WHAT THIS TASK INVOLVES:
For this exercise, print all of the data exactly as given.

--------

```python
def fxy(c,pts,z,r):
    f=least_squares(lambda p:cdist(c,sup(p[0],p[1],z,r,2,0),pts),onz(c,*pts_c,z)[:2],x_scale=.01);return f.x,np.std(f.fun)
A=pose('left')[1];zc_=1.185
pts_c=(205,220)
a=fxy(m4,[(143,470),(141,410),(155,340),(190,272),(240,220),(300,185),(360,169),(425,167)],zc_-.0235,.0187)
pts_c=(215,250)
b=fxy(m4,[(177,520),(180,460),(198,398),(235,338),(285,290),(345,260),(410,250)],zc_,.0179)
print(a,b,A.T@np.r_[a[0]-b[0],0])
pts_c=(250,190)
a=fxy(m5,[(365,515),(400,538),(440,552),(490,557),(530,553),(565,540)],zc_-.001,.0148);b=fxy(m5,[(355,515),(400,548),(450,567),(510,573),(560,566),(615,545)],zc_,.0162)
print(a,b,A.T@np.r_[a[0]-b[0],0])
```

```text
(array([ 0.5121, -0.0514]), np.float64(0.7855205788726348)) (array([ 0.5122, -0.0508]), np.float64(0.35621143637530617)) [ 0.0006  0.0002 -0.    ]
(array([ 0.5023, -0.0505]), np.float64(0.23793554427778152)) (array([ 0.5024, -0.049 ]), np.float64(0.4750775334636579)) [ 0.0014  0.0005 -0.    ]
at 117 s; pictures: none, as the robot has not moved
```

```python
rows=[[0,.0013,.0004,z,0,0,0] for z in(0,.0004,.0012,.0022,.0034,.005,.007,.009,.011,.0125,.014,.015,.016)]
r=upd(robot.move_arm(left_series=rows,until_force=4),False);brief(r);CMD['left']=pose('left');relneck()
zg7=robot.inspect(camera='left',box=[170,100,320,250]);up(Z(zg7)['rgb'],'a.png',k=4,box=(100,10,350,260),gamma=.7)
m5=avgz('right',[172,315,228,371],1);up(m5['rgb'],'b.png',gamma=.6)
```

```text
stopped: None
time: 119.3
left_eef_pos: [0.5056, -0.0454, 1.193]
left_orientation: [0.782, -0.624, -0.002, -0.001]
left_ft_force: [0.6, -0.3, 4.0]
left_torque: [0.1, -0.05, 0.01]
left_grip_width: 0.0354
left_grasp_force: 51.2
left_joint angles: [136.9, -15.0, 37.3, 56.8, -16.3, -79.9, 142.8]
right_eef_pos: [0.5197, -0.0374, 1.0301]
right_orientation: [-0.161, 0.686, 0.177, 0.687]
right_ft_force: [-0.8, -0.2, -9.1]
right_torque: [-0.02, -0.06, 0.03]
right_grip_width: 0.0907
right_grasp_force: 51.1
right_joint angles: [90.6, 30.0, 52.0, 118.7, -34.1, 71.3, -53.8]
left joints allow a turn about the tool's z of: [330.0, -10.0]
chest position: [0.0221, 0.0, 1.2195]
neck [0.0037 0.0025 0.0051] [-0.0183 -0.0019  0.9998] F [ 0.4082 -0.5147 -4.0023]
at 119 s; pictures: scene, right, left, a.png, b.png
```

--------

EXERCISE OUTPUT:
```python
def fxy(c,pts,z,r):
    f=least_squares(lambda p:cdist(c,sup(p[0],p[1],z,r,2,0),pts),onz(c,*pts_c,z)[:2],x_scale=.01);return f.x,np.std(f.fun)
A=pose('left')[1];zc_=1.185
pts_c=(205,220)
a=fxy(m4,[(143,470),(141,410),(155,340),(190,272),(240,220),(300,185),(360,169),(425,167)],zc_-.0235,.0187)
pts_c=(215,250)
b=fxy(m4,[(177,520),(180,460),(198,398),(235,338),(285,290),(345,260),(410,250)],zc_,.0179)
print(a,b,A.T@np.r_[a[0]-b[0],0])
pts_c=(250,190)
a=fxy(m5,[(365,515),(400,538),(440,552),(490,557),(530,553),(565,540)],zc_-.001,.0148);b=fxy(m5,[(355,515),(400,548),(450,567),(510,573),(560,566),(615,545)],zc_,.0162)
print(a,b,A.T@np.r_[a[0]-b[0],0])
```

```text
(array([ 0.5121, -0.0514]), np.float64(0.7855205788726348)) (array([ 0.5122, -0.0508]), np.float64(0.35621143637530617)) [ 0.0006  0.0002 -0.    ]
(array([ 0.5023, -0.0505]), np.float64(0.23793554427778152)) (array([ 0.5024, -0.049 ]), np.float64(0.4750775334636579)) [ 0.0014  0.0005 -0.    ]
at 117 s; pictures: none, as the robot has not moved
```

```python
rows=[[0,.0013,.0004,z,0,0,0] for z in(0,.0004,.0012,.0022,.0034,.005,.007,.009,.011,.0125,.014,.015,.016)]
r=upd(robot.move_arm(left_series=rows,until_force=4),False);brief(r);CMD['left']=pose('left');relneck()
zg7=robot.inspect(camera='left',box=[170,100,320,250]);up(Z(zg7)['rgb'],'a.png',k=4,box=(100,10,350,260),gamma=.7)
m5=avgz('right',[172,315,228,371],1);up(m5['rgb'],'b.png',gamma=.6)
```

```text
stopped: None
time: 119.3
left_eef_pos: [0.5056, -0.0454, 1.193]
left_orientation: [0.782, -0.624, -0.002, -0.001]
left_ft_force: [0.6, -0.3, 4.0]
left_torque: [0.1, -0.05, 0.01]
left_grip_width: 0.0354
left_grasp_force: 51.2
left_joint angles: [136.9, -15.0, 37.3, 56.8, -16.3, -79.9, 142.8]
right_eef_pos: [0.5197, -0.0374, 1.0301]
right_orientation: [-0.161, 0.686, 0.177, 0.687]
right_ft_force: [-0.8, -0.2, -9.1]
right_torque: [-0.02, -0.06, 0.03]
right_grip_width: 0.0907
right_grasp_force: 51.1
right_joint angles: [90.6, 30.0, 52.0, 118.7, -34.1, 71.3, -53.8]
left joints allow a turn about the tool's z of: [330.0, -10.0]
chest position: [0.0221, 0.0, 1.2195]
neck [0.0037 0.0025 0.0051] [-0.0183 -0.0019  0.9998] F [ 0.4082 -0.5147 -4.0023]
at 119 s; pictures: scene, right, left, a.png, b.png
```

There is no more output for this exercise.